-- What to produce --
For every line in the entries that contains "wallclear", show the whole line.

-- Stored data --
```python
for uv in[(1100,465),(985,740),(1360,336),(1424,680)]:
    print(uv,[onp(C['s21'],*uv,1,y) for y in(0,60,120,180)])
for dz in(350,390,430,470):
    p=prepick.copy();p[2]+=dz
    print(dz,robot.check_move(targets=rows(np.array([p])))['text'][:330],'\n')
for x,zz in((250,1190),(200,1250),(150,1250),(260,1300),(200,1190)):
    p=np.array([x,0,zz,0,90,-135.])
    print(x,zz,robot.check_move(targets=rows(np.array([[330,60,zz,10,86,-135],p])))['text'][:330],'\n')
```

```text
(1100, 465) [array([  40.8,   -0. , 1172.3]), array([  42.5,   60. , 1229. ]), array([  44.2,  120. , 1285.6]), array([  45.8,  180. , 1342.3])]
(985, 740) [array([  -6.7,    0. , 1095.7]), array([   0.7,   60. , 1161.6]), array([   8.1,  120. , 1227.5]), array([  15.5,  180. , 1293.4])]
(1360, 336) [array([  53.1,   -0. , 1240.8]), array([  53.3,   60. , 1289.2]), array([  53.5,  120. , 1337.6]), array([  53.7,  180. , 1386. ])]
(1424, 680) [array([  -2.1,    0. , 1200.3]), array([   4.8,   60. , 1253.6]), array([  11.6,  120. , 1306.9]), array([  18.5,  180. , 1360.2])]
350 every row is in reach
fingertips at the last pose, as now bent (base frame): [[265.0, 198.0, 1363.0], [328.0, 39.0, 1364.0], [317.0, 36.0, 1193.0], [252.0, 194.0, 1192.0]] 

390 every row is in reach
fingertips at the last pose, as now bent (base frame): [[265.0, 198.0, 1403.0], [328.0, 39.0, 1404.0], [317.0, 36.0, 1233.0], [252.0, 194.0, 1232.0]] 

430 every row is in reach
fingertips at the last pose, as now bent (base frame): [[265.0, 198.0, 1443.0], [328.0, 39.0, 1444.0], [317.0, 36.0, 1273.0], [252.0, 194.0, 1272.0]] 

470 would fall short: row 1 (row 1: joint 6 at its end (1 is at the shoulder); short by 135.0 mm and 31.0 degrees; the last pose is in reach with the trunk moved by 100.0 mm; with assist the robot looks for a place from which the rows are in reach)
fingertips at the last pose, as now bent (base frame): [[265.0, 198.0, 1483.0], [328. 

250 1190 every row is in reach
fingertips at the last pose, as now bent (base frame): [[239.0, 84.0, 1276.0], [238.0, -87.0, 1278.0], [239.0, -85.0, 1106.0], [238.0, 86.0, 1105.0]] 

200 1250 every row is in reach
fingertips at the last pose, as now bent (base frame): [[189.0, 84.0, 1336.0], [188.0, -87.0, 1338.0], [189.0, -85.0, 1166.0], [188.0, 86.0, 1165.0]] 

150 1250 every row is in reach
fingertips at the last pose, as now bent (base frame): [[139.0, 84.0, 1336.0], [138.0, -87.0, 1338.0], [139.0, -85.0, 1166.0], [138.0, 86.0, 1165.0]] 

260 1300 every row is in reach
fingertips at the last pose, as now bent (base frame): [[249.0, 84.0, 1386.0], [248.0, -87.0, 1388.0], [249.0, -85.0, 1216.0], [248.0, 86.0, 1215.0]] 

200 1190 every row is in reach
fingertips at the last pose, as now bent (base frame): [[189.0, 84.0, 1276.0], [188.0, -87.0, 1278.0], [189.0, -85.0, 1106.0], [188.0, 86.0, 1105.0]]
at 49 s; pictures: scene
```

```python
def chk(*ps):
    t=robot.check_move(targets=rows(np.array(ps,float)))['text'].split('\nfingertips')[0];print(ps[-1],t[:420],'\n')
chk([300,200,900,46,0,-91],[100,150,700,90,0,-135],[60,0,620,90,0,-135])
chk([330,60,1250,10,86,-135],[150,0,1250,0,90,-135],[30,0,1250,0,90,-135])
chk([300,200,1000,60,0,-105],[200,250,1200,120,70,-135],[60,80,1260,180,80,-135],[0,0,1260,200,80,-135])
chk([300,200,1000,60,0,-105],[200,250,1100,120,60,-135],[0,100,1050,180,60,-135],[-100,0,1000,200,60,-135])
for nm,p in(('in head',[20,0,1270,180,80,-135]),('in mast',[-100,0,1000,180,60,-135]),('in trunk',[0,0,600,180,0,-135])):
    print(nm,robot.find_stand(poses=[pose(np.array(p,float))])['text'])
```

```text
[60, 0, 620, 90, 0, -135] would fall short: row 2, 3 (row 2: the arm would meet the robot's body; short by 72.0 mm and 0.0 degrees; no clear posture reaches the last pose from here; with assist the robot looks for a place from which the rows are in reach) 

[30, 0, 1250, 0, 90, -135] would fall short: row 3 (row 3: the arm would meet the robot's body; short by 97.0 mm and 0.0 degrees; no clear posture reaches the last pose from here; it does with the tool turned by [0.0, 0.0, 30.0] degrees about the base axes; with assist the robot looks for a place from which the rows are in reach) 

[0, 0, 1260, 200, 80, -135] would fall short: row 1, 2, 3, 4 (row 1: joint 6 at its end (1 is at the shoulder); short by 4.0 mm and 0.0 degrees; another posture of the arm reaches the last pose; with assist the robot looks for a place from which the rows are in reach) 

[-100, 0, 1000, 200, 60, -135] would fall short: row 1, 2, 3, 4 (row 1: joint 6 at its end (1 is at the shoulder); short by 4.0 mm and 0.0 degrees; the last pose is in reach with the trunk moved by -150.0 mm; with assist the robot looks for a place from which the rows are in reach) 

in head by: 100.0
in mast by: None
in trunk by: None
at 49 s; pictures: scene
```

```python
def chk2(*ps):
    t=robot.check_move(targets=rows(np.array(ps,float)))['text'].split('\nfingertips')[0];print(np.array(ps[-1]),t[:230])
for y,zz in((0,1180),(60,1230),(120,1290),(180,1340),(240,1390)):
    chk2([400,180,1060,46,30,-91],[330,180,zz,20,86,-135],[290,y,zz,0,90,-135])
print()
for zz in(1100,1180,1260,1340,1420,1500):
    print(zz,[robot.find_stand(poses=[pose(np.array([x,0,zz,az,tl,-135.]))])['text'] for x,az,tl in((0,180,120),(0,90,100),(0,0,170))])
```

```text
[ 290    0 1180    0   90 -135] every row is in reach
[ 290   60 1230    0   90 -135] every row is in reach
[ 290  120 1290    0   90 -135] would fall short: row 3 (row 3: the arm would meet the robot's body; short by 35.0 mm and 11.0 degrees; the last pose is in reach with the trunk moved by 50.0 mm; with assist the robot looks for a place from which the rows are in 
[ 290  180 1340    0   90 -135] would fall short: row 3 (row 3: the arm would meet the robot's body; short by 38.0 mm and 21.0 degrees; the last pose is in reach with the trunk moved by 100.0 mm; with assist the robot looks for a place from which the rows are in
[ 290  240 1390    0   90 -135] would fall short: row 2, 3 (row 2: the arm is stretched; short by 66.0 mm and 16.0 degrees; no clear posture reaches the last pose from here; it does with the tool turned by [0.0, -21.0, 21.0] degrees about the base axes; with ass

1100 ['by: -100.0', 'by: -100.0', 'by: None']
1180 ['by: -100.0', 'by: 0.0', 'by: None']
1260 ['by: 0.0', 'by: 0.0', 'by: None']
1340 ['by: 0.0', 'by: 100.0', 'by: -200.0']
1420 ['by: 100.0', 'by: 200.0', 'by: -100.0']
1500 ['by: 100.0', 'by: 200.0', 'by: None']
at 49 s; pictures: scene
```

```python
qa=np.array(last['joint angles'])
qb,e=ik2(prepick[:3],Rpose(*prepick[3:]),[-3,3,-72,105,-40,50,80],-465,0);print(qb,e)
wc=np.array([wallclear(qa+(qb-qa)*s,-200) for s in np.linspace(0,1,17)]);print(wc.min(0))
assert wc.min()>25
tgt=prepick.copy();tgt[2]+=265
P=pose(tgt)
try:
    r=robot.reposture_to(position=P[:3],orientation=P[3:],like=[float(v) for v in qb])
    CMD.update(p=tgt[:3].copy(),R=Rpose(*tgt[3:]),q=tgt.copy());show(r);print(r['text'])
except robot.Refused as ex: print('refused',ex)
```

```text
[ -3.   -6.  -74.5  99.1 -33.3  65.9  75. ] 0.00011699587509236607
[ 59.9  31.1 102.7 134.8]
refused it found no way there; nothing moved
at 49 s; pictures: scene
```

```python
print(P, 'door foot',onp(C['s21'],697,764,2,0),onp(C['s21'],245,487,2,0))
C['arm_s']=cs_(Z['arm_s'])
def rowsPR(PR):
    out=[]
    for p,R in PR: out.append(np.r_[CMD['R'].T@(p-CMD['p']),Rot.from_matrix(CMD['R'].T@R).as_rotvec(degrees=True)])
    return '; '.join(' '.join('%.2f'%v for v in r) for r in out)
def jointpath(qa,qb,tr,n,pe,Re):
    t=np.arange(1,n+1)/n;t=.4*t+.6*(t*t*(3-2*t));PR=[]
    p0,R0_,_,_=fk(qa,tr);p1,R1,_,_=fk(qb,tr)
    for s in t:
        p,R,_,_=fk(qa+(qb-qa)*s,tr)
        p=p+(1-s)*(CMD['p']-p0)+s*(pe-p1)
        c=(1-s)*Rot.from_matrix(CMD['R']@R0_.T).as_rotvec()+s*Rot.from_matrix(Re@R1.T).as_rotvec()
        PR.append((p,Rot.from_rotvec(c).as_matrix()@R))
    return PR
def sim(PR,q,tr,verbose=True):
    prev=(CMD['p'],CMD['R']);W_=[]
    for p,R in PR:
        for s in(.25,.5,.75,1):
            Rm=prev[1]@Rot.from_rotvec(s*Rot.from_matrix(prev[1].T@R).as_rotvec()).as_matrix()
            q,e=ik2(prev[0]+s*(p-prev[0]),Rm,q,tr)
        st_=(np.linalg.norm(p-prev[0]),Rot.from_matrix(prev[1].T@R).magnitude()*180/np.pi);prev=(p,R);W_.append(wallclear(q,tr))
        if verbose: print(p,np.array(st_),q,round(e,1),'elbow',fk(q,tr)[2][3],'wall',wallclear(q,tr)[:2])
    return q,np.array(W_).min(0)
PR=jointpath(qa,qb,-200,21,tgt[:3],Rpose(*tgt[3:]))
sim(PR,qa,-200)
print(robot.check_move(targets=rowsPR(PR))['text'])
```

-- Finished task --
wc=np.array([wallclear(qa+(qb-qa)*s,-200) for s in np.linspace(0,1,17)]);print(wc.min(0))
        st_=(np.linalg.norm(p-prev[0]),Rot.from_matrix(prev[1].T@R).magnitude()*180/np.pi);prev=(p,R);W_.append(wallclear(q,tr))
        if verbose: print(p,np.array(st_),q,round(e,1),'elbow',fk(q,tr)[2][3],'wall',wallclear(q,tr)[:2])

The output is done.